İşte sanatkarının özel lütfuna mazhar olan mağaralardan biri de, batınında büyük bir mucizenin tahakkuk ettiği Ashab-ı Kehf mağarasıdır. Bu mağara, imanlarını muhafaza etmek için zamanlarının zalimlerinden kaçan ve “Ashab-ı Kehf” namıyla meşhur olan gençlere barınak olmuş ve bu gençler üzerinde gerçekleşen büyük diriliş mucizesinin gerçekleştiği yer olarak tarihe geçmiştir.

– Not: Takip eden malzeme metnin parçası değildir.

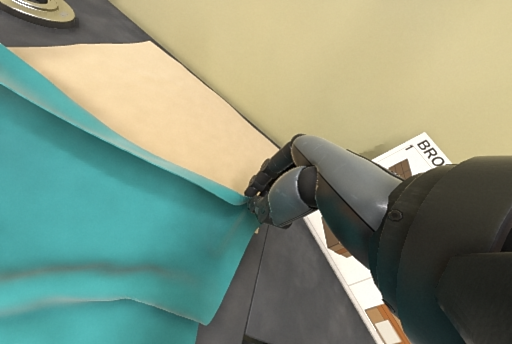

Kur’an-ı Kerim’in ayetleri ışığında kıssalarını anlatacağımız imanlı gençlerin nurlandırdığı bu mağaranın bulunduğu yer hakkında ihtilaf edilmiştir. Mağaranın yeryüzünün neresinde olduğu, mucizenin hangi toprak parçası üzerinde gerçekleştiği o kadar önemli olmamakla beraber biz bazı görüşlere burada yer vereceğiz:

İbn-i Abbas, buranın Kudüs yakınlarında bir yer olduğunu söylerken, İbn-i İshak mağaranın Ninova yakınlarında bulunduğunu ifade eder. Bazıları Anadolu’da olduğunu, diğer bazıları da Efes’te olduğunu söylemişlerdir. Olayın vuku bulduğu yeri en iyi bilen Allah’tır. Eğer bu konuda dinimiz için bir maslahat söz konusu olsaydı, Allah ve Resulü onu bize bildirirlerdi. Nitekim Allah Resulü (as): “Sizi cennete yaklaştırıp cehennemden uzaklaştıran her şeyi size öğrettim” diye buyurmuşlardır.

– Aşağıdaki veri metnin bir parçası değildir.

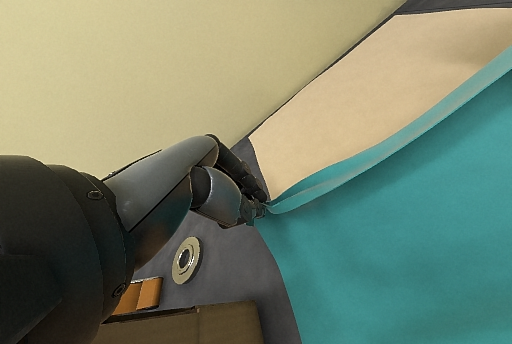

Ashab-ı Kehf kıssasına sahne olan mekan hakkında ihtilaf edildiği gibi olayın cereyan ettiği zaman dilimi üzerinde de ihtilaf edilmiştir. İslam alimleri bu konuda farklı görüşler beyan etmişlerdir.

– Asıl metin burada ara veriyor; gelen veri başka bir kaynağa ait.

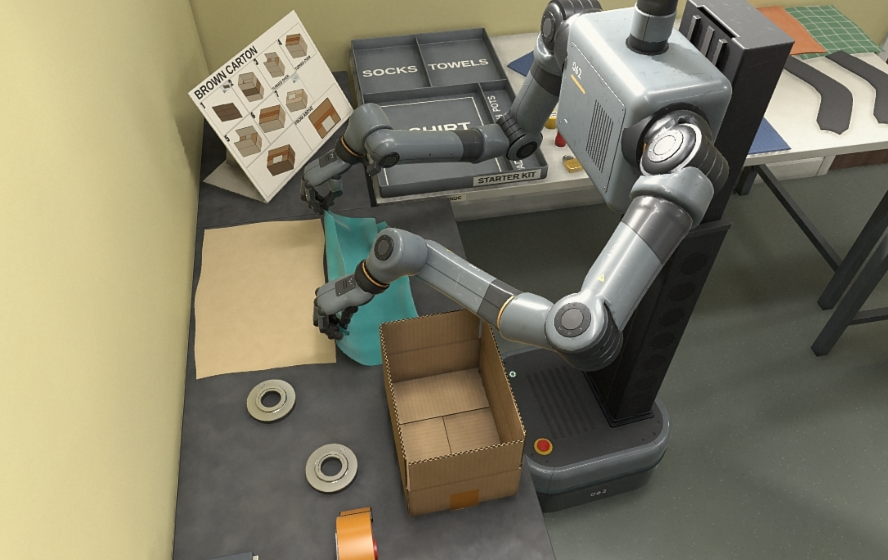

Yahudilerin bu meseleyi Allah Resulü (as)’ne sual ettiğine dayanan bazıları bu olayın Hz. Musa (as)’dan önce geçtiğini, Hz. Musa (as)’ın Tevrat’ta Ashab-ı Kehf’i zikrettiğini  ileri sürmüşlerdir.

Kimilerine göre Ashab-ı Kehf, mağaraya Hz. İsa (as)’dan önce girmiştir. Hz. İsa (as) hak dini tebliğ sürecinde bunlardan bahsetmiştir. Sonra Ashab-ı Kehf, Hz. İsa (as) ile Allah Resulü (as) zamanını arasında uykudan uyanmışlardır.

Muhammed İbn-i İshak’tan gelen görüşe göre ise, bu gençler Hz. İsa (as)’dan sonra onun dinine tabi olmuş, mağaraya girişleri de bu dönemde olmuştur. Yine en iyisini Allah bilir.

Ashab-ı Kehf… Veya mağara arkadaşları… Allah’a iman ve bağlılıktaki samimiyetleriyle ilahi lütuf ve ikrama mazhar olup “Haşrın ispatı” yönünde tahakkuk eden büyük mucizenin şerefli fertleri.

Hayvanlığın düşük derecelerinde yer alan bir köpeğin dahi kendileriyle birlikte olma adına büyük bir şerefe nail olduğu kıymetli dostlar. Kıyamete kadar dimdik ayakta duracak iman abidesi Ashab-ı Kehf…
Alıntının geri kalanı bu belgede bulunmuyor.